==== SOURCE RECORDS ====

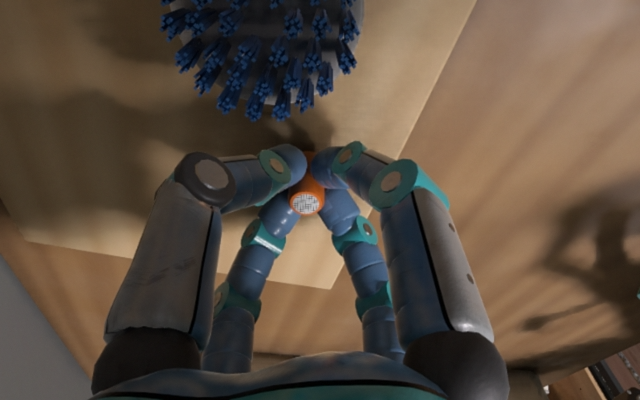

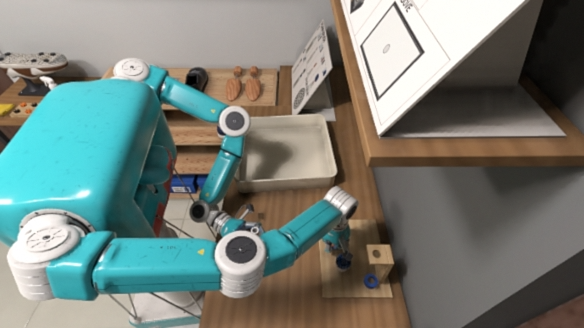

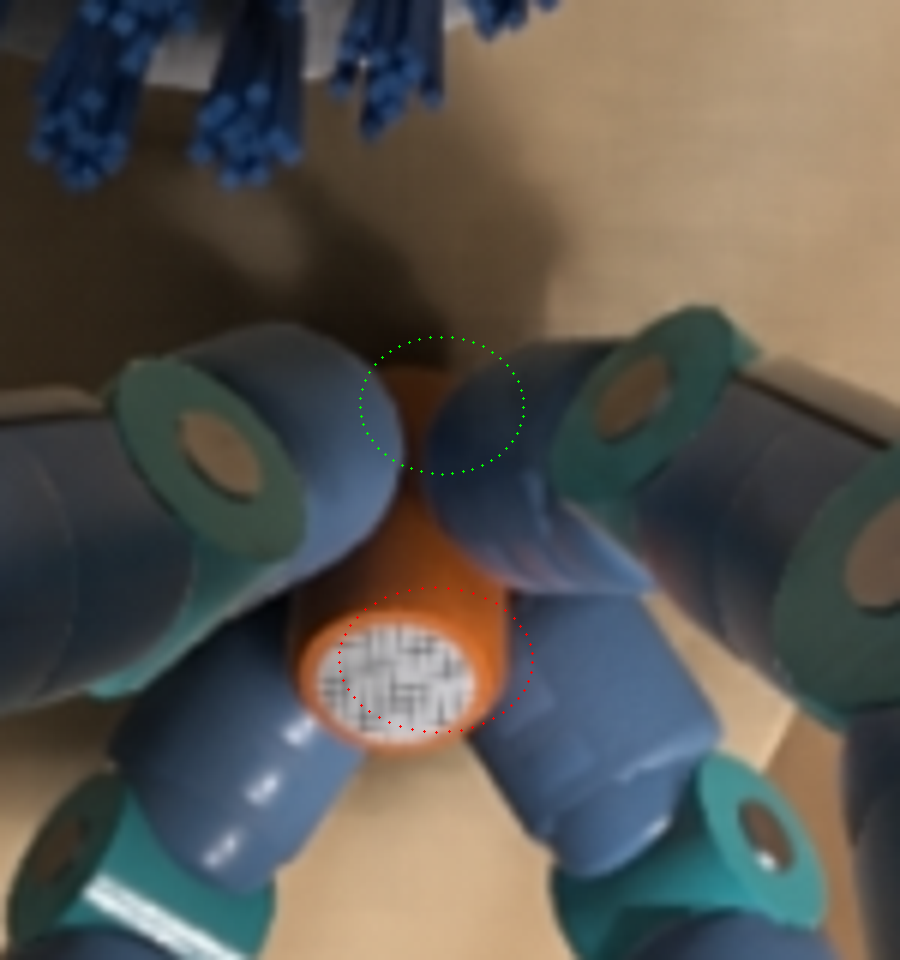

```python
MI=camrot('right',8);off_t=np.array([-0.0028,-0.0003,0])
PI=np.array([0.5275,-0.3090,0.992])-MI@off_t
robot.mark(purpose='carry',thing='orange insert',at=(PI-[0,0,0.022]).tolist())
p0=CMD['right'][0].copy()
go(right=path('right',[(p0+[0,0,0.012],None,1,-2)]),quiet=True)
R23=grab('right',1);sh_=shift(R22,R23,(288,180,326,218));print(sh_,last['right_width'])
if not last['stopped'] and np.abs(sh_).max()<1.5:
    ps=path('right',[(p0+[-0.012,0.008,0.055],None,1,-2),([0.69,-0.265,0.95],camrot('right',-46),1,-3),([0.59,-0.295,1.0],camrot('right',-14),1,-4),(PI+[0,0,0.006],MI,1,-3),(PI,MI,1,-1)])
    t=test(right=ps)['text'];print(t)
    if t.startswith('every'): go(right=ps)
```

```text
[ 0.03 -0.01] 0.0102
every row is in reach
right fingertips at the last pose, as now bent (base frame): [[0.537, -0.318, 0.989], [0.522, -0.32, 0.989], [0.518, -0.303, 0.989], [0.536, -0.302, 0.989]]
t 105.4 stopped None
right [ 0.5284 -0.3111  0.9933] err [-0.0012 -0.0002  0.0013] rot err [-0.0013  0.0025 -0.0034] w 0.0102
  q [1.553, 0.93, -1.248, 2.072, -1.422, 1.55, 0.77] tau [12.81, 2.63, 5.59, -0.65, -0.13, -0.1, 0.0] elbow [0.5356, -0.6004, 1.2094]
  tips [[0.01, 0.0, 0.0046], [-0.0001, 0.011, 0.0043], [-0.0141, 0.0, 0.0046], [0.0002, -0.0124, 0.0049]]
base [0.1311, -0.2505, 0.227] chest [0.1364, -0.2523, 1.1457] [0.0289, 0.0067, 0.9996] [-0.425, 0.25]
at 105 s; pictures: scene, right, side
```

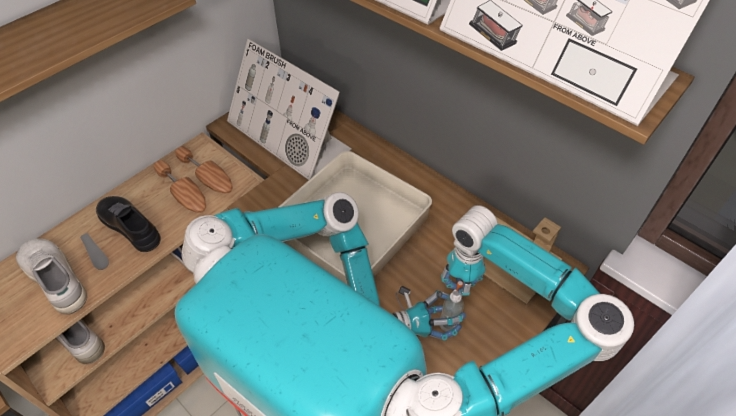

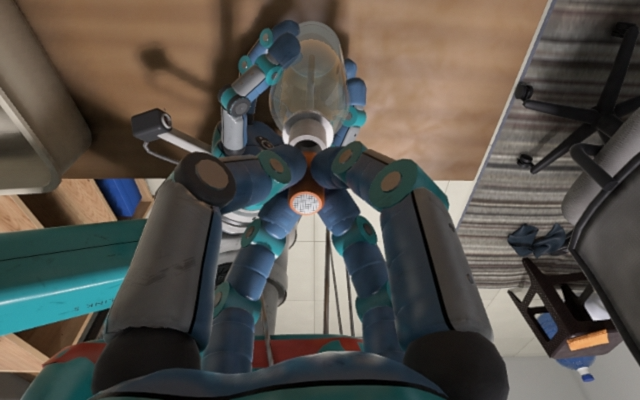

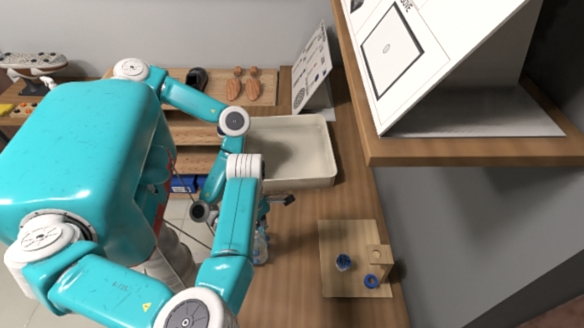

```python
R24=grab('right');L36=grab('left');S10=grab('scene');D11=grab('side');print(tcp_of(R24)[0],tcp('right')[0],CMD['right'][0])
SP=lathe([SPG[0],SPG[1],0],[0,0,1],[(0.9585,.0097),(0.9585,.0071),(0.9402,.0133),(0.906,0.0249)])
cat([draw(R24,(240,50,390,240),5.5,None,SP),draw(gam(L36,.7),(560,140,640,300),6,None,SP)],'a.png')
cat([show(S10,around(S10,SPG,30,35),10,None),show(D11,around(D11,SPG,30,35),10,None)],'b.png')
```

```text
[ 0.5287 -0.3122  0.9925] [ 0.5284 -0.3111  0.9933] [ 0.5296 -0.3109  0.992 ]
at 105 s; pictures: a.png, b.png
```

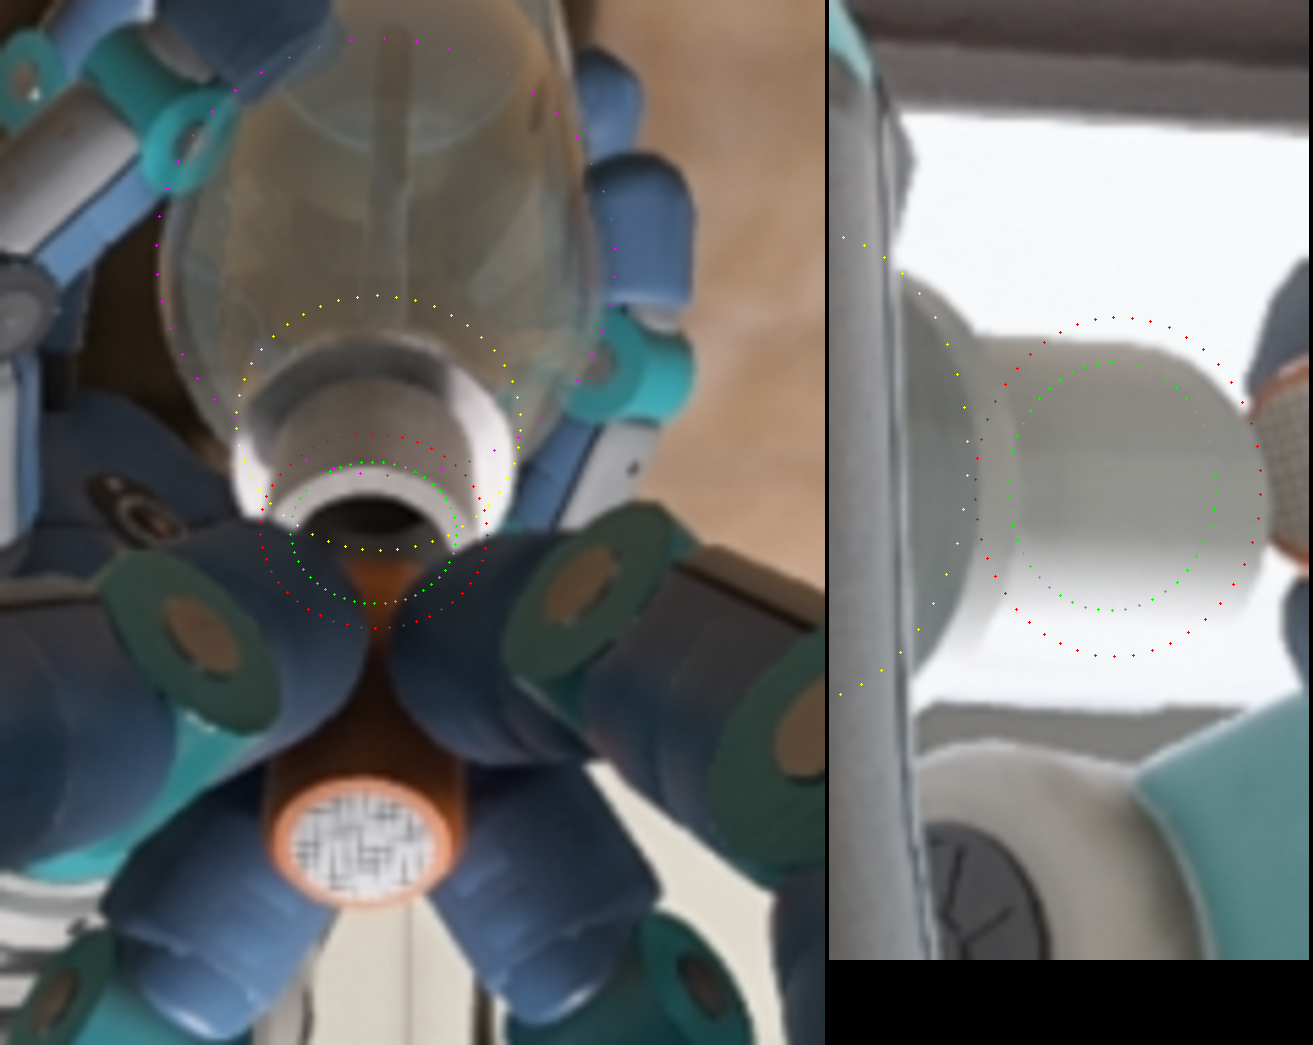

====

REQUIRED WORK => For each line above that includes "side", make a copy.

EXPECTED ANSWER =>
at 105 s; pictures: scene, right, side
R24=grab('right');L36=grab('left');S10=grab('scene');D11=grab('side');print(tcp_of(R24)[0],tcp('right')[0],CMD['right'][0])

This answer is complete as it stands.